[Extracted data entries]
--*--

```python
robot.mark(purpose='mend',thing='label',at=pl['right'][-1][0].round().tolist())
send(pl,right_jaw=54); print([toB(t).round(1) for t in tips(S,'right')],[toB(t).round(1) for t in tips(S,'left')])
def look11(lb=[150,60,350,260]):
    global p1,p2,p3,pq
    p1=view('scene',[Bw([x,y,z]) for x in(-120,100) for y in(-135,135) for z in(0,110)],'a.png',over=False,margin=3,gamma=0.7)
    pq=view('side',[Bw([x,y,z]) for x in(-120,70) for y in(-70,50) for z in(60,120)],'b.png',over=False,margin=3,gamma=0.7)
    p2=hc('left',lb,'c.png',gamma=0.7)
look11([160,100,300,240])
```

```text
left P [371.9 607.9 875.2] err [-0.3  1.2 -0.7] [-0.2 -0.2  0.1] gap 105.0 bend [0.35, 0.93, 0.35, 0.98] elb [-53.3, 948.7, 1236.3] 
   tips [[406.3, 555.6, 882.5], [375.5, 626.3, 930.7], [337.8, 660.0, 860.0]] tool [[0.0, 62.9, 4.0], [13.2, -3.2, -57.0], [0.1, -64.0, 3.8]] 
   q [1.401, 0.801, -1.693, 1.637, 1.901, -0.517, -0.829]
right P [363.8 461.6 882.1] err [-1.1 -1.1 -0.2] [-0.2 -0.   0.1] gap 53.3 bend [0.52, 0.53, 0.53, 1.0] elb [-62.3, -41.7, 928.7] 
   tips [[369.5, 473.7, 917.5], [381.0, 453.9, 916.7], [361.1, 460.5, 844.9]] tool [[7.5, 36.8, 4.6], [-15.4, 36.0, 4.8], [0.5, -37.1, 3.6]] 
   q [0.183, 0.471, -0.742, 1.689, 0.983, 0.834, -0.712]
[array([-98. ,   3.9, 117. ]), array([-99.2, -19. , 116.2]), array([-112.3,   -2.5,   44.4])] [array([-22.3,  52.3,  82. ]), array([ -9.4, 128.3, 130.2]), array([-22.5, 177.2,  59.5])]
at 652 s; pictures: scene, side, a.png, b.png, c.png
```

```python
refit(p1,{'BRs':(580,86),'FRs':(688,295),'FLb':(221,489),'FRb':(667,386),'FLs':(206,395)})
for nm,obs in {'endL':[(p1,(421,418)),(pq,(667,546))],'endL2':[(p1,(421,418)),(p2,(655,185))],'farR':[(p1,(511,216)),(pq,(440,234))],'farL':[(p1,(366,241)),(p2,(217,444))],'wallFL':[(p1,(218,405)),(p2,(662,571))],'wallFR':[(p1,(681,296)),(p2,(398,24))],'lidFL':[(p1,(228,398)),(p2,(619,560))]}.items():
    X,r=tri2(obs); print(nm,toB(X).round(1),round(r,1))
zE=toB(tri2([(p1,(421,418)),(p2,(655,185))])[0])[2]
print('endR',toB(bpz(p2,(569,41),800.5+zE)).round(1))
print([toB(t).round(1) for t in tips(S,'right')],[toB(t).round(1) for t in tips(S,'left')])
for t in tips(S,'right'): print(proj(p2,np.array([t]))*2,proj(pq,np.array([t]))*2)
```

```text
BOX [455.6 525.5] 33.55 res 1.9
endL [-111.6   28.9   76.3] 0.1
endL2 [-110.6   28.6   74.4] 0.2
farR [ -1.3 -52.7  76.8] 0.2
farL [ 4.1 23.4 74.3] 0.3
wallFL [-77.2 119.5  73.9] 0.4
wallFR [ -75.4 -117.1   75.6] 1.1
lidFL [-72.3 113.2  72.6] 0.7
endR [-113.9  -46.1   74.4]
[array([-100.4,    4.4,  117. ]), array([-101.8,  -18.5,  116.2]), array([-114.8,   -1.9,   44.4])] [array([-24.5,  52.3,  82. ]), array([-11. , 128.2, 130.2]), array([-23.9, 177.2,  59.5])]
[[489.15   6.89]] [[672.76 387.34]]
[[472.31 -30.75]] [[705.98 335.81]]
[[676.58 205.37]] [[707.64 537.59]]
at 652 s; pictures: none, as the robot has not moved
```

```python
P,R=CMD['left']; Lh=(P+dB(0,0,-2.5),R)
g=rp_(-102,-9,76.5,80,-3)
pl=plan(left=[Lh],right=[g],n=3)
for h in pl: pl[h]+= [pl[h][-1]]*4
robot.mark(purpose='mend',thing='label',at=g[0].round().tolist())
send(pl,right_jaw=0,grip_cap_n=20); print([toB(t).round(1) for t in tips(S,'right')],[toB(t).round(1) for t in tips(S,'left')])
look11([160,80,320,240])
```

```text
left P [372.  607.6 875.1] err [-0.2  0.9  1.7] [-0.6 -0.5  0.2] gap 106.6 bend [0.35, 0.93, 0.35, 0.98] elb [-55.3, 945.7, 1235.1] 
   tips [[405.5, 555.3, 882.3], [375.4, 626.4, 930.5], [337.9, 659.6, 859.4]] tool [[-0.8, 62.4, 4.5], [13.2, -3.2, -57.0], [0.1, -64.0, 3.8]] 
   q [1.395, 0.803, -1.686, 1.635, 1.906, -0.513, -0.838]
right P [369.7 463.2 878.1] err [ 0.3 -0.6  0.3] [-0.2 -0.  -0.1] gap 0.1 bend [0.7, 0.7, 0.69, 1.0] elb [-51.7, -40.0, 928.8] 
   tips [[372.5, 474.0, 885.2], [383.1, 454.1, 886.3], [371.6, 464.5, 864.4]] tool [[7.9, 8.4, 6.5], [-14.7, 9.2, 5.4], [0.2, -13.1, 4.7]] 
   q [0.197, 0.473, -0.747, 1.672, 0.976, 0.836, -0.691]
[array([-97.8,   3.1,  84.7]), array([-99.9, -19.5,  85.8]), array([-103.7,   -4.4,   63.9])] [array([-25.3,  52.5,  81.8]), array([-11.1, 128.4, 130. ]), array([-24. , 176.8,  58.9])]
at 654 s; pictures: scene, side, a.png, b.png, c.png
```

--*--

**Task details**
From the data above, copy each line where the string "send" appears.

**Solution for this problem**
send(pl,right_jaw=54); print([toB(t).round(1) for t in tips(S,'right')],[toB(t).round(1) for t in tips(S,'left')])
send(pl,right_jaw=0,grip_cap_n=20); print([toB(t).round(1) for t in tips(S,'right')],[toB(t).round(1) for t in tips(S,'left')])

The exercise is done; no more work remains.